Ariane Labrèche
Agence QMI

Vive le français libre!

Vive le français libre!

Anne-Marie Beaudoin-Bégin propose un nouveau livre, La langue affranchie.Photo Ariane Labrèche / Agence QMI

Ariane Labrèche

L'insolente linguiste Anne-Marie Beaudoin-Bégin risque de froisser à nouveau quelques plumes puritaines avec son nouvel ouvrage, La langue affranchie. En véritable croisade contre les autorités langagières, l'universitaire tire la sonnette d'alarme sur la policisation à outrance du français, qui encourage plusieurs jeunes à quitter le navire.

Long manteau de cuir, tatouages, casquette sombre et lunettes épaisses, «elles viennent du Costco!», Anne-Marie Beaudoin-Bégin est à des lieues de l'image que l'on se fait des linguistes. La chargée de cours à l'Université Laval tient un discours tout aussi à contre-courant de la doctrine d'un français pur souvent mise de l'avant dans les grands médias et dans la société en général.

«C'est vraiment de l'élitisme. C'est une lutte des classes, dans le sens où les gens privilégiés qui ont eu une bonne éducation connaissent les règles du français et rabaissent ceux qui ne les appliquent pas comme il faut. On dit aux gens qu'ils parlent mal et c'est épouvantable», affirme-t-elle.

Cette surcorrection du langage quotidien se solde selon elle en une culpabilisation et une insécurité linguistique, particulièrement toxique pour les jeunes.

«À force de se faire dire qu'ils parlent mal, ils se tournent vers l'anglais. On leur demande d'être fiers et de défendre une langue, tout en les rabrouant constamment. Ce qui est dangereux, ce n'est pas le franglais des Dead Obies, c'est le purisme», martèle-t-elle.

Celle qui compte plus de 11 000 abonnés sur sa page Facebook de l'Insolente linguiste balaie du revers les craintes du nivellement par le bas.

«Le français qu'on parle aujourd'hui est le résultat d'une langue qui a évolué au cours des siècles et il faut accepter qu'elle va continuer de le faire. Si une langue ne réussit pas à s'adapter, les locuteurs vont s'en détourner», prévient-elle.

D'ailleurs, les différents niveaux de langue ne sont pas automatiquement en compétition.

«Ça n'enlève rien au registre soigné. Il faut voir les différents registres comme un code vestimentaire langagier. On ne va pas dans une soirée VIP en jogging, tout comme je sais que la lectrice du bulletin de nouvelles ne dira pas que quelqu'un a parqué son char», illustre la linguiste.

Une lourde histoire

Pourtant, la protection du français au Québec a toujours été associée à une vision puriste de la langue.

«Avec l'Acte d'Union de 1840, on a pensé que pour se protéger de l'assimilation par les Anglais, il fallait que les Québécois parlent comme les Français. Ça permettait d'appartenir à un plus grand groupe.
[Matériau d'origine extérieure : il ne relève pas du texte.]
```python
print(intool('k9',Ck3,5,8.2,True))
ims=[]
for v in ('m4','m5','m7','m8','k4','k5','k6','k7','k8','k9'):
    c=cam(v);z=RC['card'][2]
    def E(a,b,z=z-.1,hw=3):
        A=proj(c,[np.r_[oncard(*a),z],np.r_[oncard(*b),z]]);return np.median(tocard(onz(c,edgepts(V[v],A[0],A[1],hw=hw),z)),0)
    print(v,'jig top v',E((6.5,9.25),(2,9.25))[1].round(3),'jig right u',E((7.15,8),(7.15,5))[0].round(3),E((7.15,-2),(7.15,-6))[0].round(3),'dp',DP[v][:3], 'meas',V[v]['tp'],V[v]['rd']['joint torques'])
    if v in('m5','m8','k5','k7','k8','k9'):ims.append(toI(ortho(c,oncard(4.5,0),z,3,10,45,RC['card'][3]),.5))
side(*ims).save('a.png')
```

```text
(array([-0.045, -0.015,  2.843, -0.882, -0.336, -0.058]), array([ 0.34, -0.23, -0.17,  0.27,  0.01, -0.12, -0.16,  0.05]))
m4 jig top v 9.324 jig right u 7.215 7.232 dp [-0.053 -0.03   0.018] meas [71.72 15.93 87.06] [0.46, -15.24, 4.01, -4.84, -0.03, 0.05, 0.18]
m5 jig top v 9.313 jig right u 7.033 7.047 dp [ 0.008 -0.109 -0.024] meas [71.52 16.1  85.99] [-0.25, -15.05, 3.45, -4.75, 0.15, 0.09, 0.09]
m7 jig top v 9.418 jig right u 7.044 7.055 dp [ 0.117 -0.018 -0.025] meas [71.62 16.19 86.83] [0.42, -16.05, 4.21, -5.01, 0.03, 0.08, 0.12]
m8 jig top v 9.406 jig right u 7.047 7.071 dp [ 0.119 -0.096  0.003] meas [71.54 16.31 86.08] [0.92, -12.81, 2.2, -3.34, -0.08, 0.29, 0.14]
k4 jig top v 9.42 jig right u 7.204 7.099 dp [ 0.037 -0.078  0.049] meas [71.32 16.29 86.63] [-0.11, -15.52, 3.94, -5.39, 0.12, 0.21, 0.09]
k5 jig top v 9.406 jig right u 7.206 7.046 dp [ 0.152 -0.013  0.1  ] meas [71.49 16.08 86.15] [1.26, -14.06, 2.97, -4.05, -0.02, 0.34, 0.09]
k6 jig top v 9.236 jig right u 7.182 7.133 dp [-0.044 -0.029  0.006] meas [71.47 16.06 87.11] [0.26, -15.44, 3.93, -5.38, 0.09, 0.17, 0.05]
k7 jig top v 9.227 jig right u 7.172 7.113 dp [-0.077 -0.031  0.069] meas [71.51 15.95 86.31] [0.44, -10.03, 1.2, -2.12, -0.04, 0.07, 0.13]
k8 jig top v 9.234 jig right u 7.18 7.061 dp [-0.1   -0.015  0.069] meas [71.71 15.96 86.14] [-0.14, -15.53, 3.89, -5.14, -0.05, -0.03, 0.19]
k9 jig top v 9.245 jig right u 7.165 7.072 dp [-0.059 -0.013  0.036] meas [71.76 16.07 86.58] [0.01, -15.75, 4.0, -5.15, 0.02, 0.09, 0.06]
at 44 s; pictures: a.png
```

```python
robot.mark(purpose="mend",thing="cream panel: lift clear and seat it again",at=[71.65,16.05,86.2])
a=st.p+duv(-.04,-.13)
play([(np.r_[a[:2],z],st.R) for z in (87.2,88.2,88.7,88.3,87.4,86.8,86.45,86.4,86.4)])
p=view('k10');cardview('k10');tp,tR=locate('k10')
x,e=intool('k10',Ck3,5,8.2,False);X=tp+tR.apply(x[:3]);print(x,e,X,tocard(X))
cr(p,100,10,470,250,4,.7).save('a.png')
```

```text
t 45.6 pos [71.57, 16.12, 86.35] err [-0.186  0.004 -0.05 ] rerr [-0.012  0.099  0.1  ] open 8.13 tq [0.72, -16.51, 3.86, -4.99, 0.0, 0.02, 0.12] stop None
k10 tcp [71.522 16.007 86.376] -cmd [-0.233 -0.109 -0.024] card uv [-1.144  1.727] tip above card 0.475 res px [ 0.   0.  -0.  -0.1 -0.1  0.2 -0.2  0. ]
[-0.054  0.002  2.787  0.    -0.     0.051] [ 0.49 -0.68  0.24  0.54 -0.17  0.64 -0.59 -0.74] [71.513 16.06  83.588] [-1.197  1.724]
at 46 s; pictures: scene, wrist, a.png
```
Alors, on s'est mis à condamner systématiquement tout ce qui était différent du français de France», raconte celle qui se spécialise dans la sociolinguistique du français au Québec.

Or, après 177 ans, force est de constater que de taper sur le clou à répétition n'a pas réussi à transformer les Québécois en Français, ni à modifier leur langage courant.

«Si on veut vraiment maintenir le français, il faut lui donner du lousse. Les gens doivent être fiers de la langue qu'ils parlent», croit Anne-Marie Beaudoin-Bégin.

Une liberté créative accrue, notamment dans l'invention sans restriction de néologismes, serait un premier pas vers une meilleure appropriation de notre langue.

«Il faut aussi arrêter de voir les anglicismes de manière négative, souligne-t-elle. Sur le site de l'Office québécois de la langue française, les termes francisés suggérés sont définis comme des propositions de rechange pour les anglicismes qui ne correspondraient pas à tous. Ça ne veut pas dire que ce sont des fautes!»

La chargée de cours iconoclaste souhaite que la vision descriptive et non normative des linguistes prenne de plus en plus de place dans les médias.

«Je suis tannée des gens qui viennent me dire que je n'ai pas le droit d'utiliser certains termes. T'es qui pour savoir de quels mots j'ai besoin dans mon quotidien? Pourrait-on au moins les élire ces gens-là?», demande-t-elle, un brin irrévérencieuse.

En attendant, pas besoin d'être un Académicien pour en apprendre plus avec elle.

«On peut dire crisse de tabarnak pis parler de la langue», lance Anne-Marie Beaudoin-Bégin.

Le livre La langue affranchie est disponible en librairie.